Separately, consider the issue of emerging air resistance. Take two identical sheets of paper. We crumple one of them and at the same time release it from our hands. The crumpled leaf will fall to the ground earlier. Here, the different fall times are not related to body mass and gravity, but are due to air resistance.
Consider a body falling from a certain height h no initial speed. If the OS coordinate axis is directed upwards, aligning the origin of coordinates with the Earth's surface, we obtain the main characteristics of this movement.
A body thrown vertically upwards moves uniformly with the acceleration of free fall. In this case, the velocity and acceleration vectors are directed in opposite directions, and the velocity modulus decreases with time.
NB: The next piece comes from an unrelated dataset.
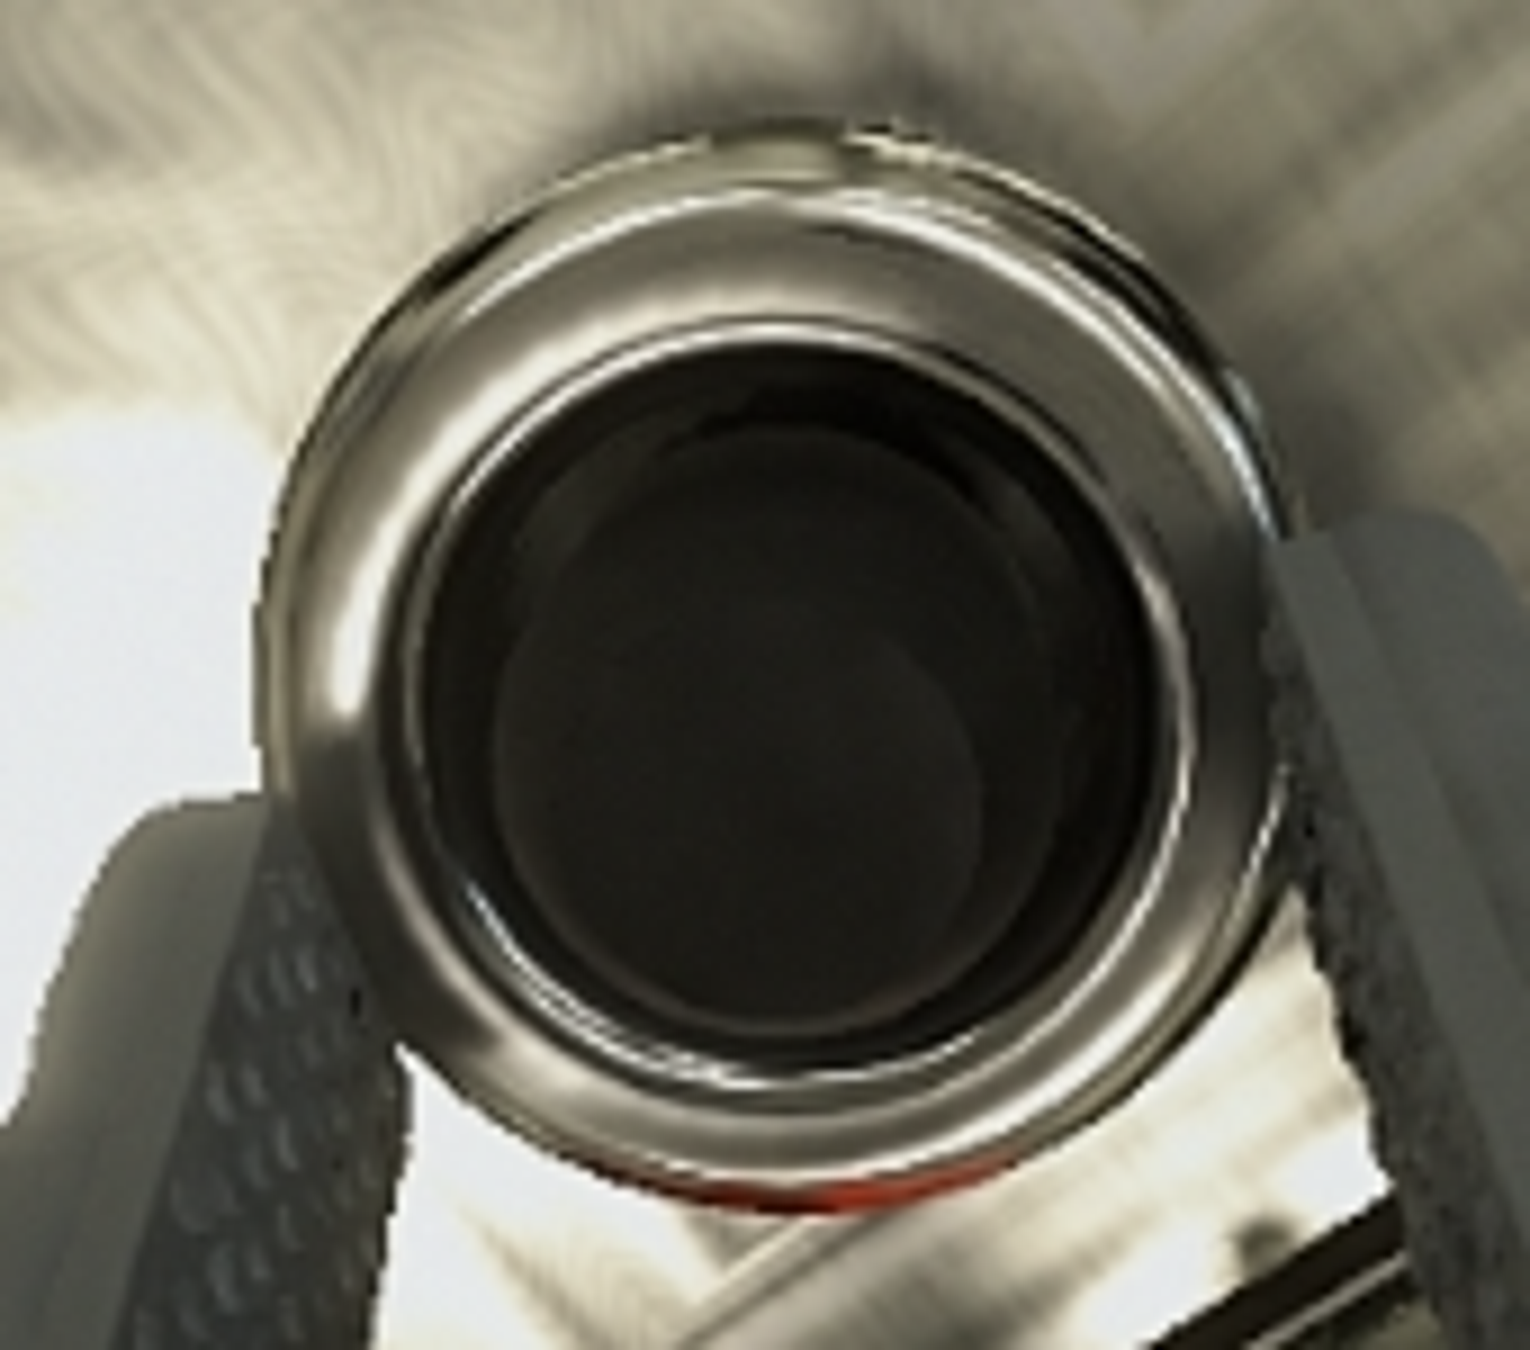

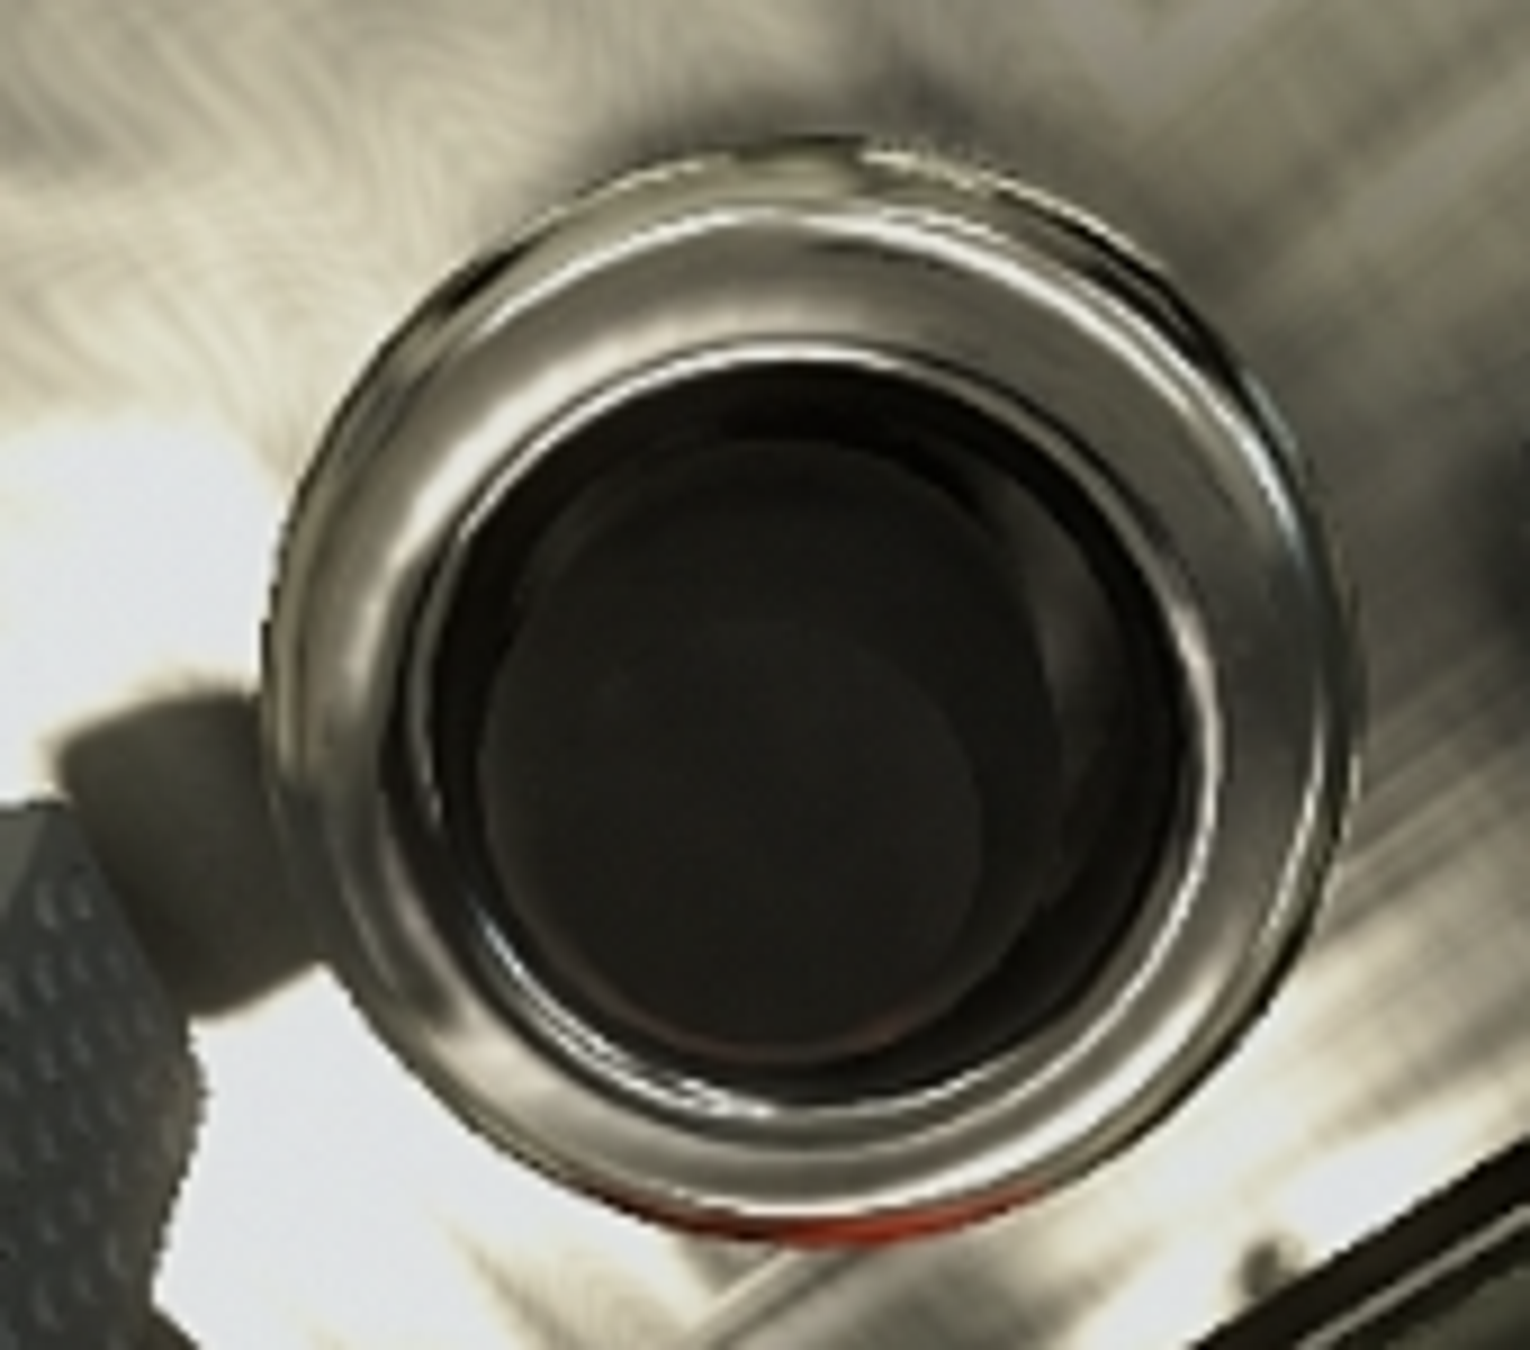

IMPORTANT! Since the rise of the body to its maximum height and the subsequent fall to the ground level are absolutely symmetrical movements (with the same acceleration, just one slowed down and the other accelerated), the speed with which the body lands will be equal to the speed with which it tossed up. In this case, the time for the body to rise to the maximum height will be equal to the time for the body to fall from this height to the ground level. Thus, the entire flight time will be double the time of ascent or fall. The speed of the body at the same level during the ascent and during the fall will also be the same.